Der Stand bestimmt die Schlaglänge: Je offener der Stand (Fuss- und Hüftlinie), desto mehr schneidet der Schlägerkopf von aussen in den Sand. Der Ball wird dadurch entsprechend weniger vorwärts beschleunigt. Die Ziellinie, nach der der Schlägerkopf und die Schultern ausgerichtet sind, bleibt immer identisch.
Das Rezept für ein gutes Bunkerspiel mutet relativ einfach an, doch – die Tourspieler haben es dem Beobachter in Crans-Montana wieder aufs Neue bewiesen – ohne einige Übung bleibt die Theorie ein Papiertiger. Und bis man bei einem Schlag in den Bunker ohne aus Angst aufzustöhnen locker feststellen kann: «Besser aus dem Sand als aus dem Rough», muss man schon einige Trainingssessionen im Bunker verbracht haben.

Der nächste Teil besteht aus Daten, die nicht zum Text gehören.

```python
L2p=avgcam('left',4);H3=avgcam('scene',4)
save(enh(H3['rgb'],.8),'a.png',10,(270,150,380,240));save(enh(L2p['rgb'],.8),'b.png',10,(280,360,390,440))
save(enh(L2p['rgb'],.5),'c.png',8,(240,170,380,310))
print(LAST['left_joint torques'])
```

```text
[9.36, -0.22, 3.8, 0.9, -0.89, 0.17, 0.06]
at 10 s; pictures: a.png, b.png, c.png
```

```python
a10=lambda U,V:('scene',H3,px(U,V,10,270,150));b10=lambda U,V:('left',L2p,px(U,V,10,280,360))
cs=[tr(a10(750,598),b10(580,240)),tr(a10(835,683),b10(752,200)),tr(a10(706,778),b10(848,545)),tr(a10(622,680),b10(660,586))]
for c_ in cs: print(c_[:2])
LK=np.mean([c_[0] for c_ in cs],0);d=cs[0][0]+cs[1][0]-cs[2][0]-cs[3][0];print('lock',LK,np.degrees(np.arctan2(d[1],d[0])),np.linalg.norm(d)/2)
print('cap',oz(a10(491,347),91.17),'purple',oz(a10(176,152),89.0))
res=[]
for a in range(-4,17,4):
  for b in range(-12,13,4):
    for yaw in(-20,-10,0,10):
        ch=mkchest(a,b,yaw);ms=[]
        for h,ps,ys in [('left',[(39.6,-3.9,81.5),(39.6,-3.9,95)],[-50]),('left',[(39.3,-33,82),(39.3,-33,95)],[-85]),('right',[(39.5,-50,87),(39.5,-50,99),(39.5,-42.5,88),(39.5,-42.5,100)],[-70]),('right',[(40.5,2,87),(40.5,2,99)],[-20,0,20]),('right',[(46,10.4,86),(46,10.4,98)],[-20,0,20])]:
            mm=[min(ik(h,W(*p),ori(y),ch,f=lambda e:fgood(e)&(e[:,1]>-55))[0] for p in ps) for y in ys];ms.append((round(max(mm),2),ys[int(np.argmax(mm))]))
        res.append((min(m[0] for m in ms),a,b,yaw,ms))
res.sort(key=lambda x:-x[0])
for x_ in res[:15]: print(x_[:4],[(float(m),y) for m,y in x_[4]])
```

Bunkerschlag in der Aufwärtsneigung (Uplie): Der Körper ist gerade über dem Ball, der Schlag entspricht dem, wie er im Flachen ausgeführt wird (Bild links). Das Körpergewicht muss unbedingt links bleiben, denn in dieser Lage ist die Versuchung, den Ball «löffeln» zu wollen, besonders gross (rechts).
Bunkerschlag in der Abwärtsneigung (Downlie): Der Körper ist parallel zur Neigung ausgerichtet. Der Schlag muss in dieser Lage steiler erfolgen, das Körpergewicht sollte hier unbedingt links bleiben, denn der Schläger würde sonst beim Schwung in der aufsteigenden Schräge anstossen (Bild links). Ohne Anpassung an die Neigung des Bunkers lässt sich kaum ein korrekter Schwung ausführen, ein Fehlschlag wird die Folge sein (rechts).